Electronic Sound: Reviews (Issue 95)

Reviews originally published in Issue 95 of Electronic Sound magazine, November 2022:

MODIFIED TOY ORCHESTRA
Silfurberg
(Bit-Phalanx)

Faced with a giddy tower of luridly-wrapped presents, some children eschewed the actual gifts and spent Christmas Day playing with the empty cardboard boxes instead. Birmingham’s Brian Duffy went one step further, and – since 2004 – has been pulling the sound chips from discarded toys to create evocative symphonies of vintage parps and bleeps.

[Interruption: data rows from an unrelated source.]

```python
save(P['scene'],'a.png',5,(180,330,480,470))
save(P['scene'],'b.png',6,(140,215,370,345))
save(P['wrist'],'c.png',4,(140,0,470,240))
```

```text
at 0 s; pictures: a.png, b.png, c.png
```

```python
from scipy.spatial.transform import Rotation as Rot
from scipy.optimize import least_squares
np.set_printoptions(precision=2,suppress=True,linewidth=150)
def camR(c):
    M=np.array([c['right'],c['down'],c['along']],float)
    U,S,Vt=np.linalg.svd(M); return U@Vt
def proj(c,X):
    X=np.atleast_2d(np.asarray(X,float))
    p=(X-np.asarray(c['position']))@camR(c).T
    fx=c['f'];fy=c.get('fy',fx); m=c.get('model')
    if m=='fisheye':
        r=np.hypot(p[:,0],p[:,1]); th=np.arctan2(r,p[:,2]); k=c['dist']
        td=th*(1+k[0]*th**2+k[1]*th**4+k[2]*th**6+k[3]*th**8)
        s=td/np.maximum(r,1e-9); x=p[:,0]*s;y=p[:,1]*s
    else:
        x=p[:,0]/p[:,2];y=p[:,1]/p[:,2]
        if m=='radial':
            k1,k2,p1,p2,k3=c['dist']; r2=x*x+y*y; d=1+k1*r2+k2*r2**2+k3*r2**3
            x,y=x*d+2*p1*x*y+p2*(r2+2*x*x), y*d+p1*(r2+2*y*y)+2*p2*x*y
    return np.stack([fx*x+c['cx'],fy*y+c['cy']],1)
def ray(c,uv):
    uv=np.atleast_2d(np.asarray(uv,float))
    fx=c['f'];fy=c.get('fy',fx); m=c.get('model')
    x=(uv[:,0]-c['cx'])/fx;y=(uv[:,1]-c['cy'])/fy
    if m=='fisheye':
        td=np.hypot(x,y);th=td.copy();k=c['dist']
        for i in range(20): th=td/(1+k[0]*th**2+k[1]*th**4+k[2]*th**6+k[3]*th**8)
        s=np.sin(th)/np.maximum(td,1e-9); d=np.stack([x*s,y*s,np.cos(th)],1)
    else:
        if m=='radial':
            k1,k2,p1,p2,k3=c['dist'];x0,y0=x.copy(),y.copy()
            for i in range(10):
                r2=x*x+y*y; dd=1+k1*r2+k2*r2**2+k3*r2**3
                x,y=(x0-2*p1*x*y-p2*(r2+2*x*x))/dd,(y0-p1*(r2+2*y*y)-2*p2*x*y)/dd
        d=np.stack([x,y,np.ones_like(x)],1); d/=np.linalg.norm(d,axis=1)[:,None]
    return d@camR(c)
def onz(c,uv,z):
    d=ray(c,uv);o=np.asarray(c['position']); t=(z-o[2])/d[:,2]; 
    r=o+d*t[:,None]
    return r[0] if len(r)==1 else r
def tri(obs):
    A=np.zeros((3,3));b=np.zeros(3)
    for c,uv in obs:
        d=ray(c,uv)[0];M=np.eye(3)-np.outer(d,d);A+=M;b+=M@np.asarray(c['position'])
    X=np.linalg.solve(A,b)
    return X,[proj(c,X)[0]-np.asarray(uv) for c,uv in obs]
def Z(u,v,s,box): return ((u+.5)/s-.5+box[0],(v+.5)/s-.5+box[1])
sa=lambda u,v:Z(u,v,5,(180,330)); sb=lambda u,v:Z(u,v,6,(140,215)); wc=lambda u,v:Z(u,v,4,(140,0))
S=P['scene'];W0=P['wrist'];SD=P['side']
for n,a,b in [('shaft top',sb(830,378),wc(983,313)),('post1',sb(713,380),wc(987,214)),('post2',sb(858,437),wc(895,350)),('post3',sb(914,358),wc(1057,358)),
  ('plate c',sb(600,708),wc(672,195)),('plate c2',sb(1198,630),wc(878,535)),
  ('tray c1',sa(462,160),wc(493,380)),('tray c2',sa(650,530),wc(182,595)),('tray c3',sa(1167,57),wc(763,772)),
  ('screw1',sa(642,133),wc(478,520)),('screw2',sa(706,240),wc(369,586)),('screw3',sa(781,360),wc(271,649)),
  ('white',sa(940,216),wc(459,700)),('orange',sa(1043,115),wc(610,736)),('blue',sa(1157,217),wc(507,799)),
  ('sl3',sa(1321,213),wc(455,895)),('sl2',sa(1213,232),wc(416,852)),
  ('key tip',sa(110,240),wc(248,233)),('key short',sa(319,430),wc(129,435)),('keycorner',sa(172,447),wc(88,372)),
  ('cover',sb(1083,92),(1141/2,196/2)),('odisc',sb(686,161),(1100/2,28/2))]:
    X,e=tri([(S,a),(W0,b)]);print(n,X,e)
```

It’s 12 years since previous album Plastic Planet, and Silfurberg feels less playful, more purposeful. The title itself? A transparent stone used by seafaring Vikings to locate the sun on gloomy expeditions. And intrepid voyage is the theme here, as dismantled Casio keyboards transport us to the stars. ‘And Yet It Moves’ has the warm throb of an interstellar colliery band, and by the time we reach the discordant tides of ‘We Live To Look Out The Window’, we’re clearly passing into new dimensions. ‘Pathloss’ is riddled with the final, pulsing beeps of a vanishing space probe, while the closing ‘Into The Bulk’ finds glacial, piano-led calm beyond the hurly-burly of our own cosmic plane. It’s a bold and beautiful journey. 

Album available here:
https://bitphalanx.bandcamp.com/album/silfurberg

THE LEAF LIBRARY
Library Music Vol 1
(Where It’s At Is Where You Are)

Ssssh! Using the musical equivalent of the Dewey System, the bespectacled curators of The Leaf Library collate 14 years’ worth of rarities into a charming double album. Opener ‘Agnes In The Square’ sets the mood perfectly. Dreamy pop with a steely edge, it’s a lament for the fractured love lives of refugees. “I’m sorry that you lost everything you own / I don’t know where you go when the borders close,” sings frontwoman Kate Gibson, as pulsing synths transport us across musical boundaries.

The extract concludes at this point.